Background
Plaintiff Alexis Moore filed a complaint in Vermont Superior Court, Rutland Unit, seeking an anti-stalking order against her neighbor, Amanda Fitzgerald. Moore alleged that Fitzgerald had assaulted her, followed her to retail stores and the post office, pounded on her door, screamed obscenities outside her window, and threatened to break her leg and beat her. The trial court denied emergency relief, finding the allegations insufficient to establish stalking under the statute.

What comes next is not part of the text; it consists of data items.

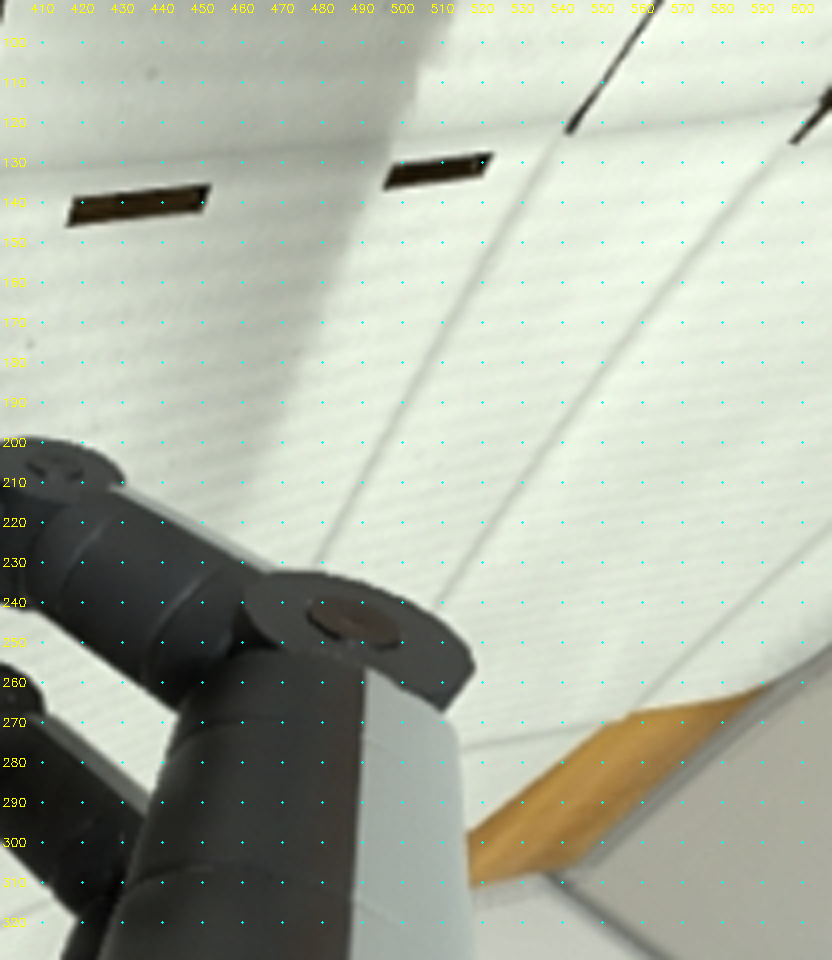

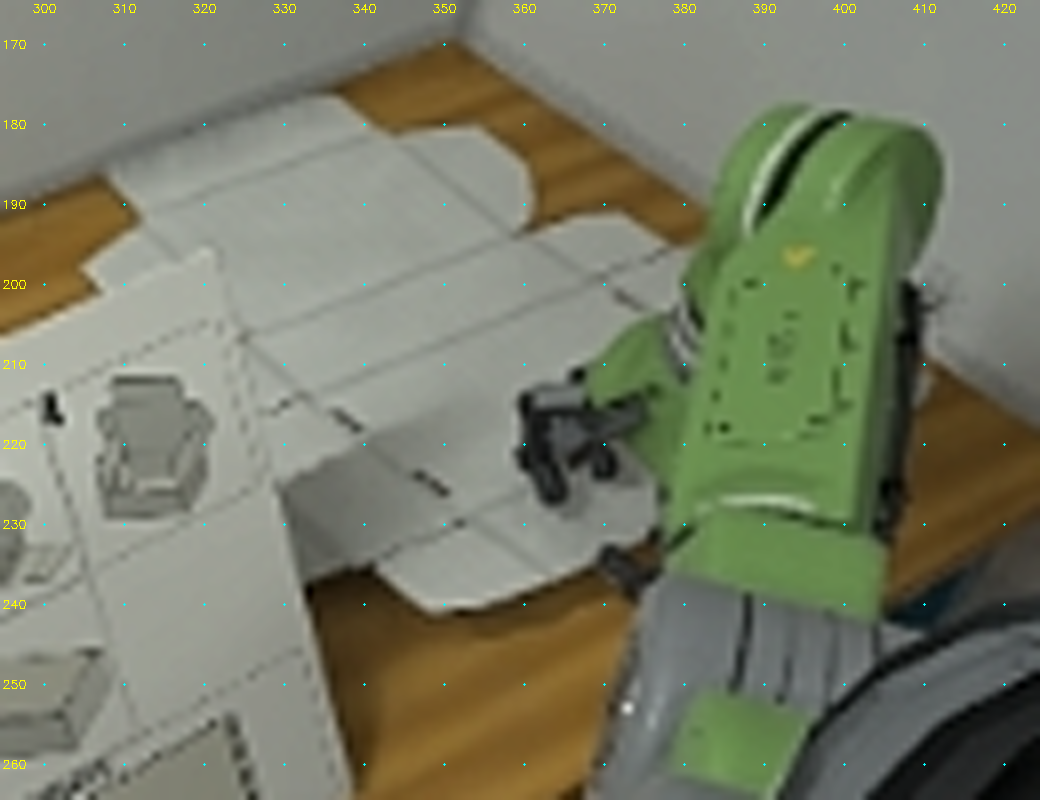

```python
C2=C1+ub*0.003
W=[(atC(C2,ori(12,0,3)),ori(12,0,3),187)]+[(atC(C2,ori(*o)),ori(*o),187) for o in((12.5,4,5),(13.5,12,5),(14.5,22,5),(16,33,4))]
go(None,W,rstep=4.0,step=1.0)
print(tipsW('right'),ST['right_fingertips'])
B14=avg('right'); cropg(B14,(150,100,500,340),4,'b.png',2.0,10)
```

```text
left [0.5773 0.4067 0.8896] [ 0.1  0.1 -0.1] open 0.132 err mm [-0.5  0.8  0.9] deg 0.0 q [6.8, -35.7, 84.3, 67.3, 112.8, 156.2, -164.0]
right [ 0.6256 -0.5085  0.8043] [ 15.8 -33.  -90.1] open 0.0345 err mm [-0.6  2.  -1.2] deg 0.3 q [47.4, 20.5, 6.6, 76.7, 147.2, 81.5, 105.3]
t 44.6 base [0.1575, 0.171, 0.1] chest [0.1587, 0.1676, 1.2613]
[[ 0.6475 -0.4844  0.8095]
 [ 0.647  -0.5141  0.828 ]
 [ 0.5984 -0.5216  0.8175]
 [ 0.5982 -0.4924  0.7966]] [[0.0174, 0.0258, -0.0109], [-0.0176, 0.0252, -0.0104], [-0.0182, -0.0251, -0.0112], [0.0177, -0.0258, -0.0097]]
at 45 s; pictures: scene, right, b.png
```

After a final hearing in November 2025, at which Moore testified to a general “course of conduct” placing her in fear of bodily harm, the court found her testimony lacked specificity as to dates, times, and details. Fitzgerald moved for judgment at the close of plaintiff’s case, and the court granted it, finding Moore had not met her burden of showing that Fitzgerald made “true threats” or engaged in monitoring or following. Moore appealed, arguing the trial court applied an improper legal standard.
The Court’s Holding
The Vermont Supreme Court affirmed. The sole legal question on appeal was whether the trial court erred by limiting the statutory term “threatens” — as used in the stalking statute’s definition of “course of conduct,” 12 V.S.A. § 5131(1)(A)(i) — to “true threats.” The court held that the trial court correctly applied that standard, relying on its prior decision in Hinkson v. Stevens, 2020 VT 69, which explained that because the stalking statute expressly excludes constitutionally protected activity, it is implicitly limited to true threats as defined under the First Amendment.

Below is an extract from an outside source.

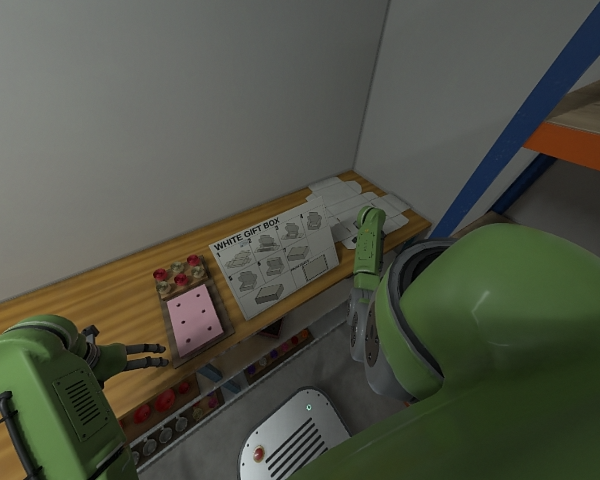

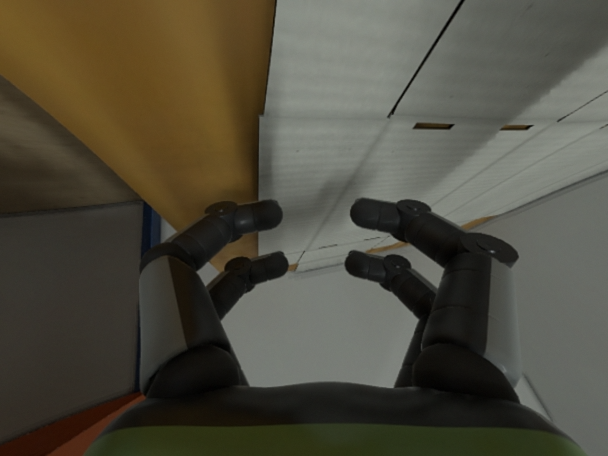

The court declined to address any challenge to the sufficiency of the trial court’s factual findings because Moore raised no such argument on appeal as required by V.R.A.P. 28(a)(3)-(4). To the extent her brief could be read to challenge the credibility findings, the court reiterated the settled rule that it will not second-guess a trial court’s credibility determinations on appeal.
Key Takeaways
- Vermont’s anti-stalking statute, 12 V.S.A. § 5131(1), implicitly limits “threatening” conduct to “true threats” — statements communicating a serious expression of intent to commit unlawful violence — because the statute expressly excludes constitutionally protected activity.
- This “true threat” limitation is not an addition to the statute’s text but a constitutional constraint built into it by the exclusion of protected speech, as established in Hinkson v. Stevens, 2020 VT 69.
- Plaintiffs seeking anti-stalking orders must provide specific, detailed testimony (dates, times, circumstances); general assertions of a course of fearful conduct are insufficient to meet the preponderance-of-evidence burden.
- Appellate courts will not reweigh evidence or revisit credibility determinations made by a trial court, and issues not briefed on appeal are waived under V.R.A.P. 28(a)(3)-(4).
Why It Matters
This decision reinforces the constitutional boundary built into Vermont’s civil stalking statute, confirming that courts must filter alleged threatening behavior through the First Amendment’s “true threat” doctrine before it can serve as a predicate act for a protective order. Attorneys seeking or opposing anti-stalking orders in Vermont should understand that heated, offensive, or even frightening speech does not automatically qualify as a statutory “threat” unless it rises to the level of a serious expression of intent to commit unlawful violence.
The case is an unpublished three-justice panel order with no precedential value, but it applies and reaffirms the precedential rule from Hinkson v. Stevens. It also serves as a practical reminder that vague, undated, or non-specific testimony — even if credible as a general matter — may fail to satisfy the burden of proof in civil stalking proceedings, underscoring the importance of thorough client preparation before any protective-order hearing.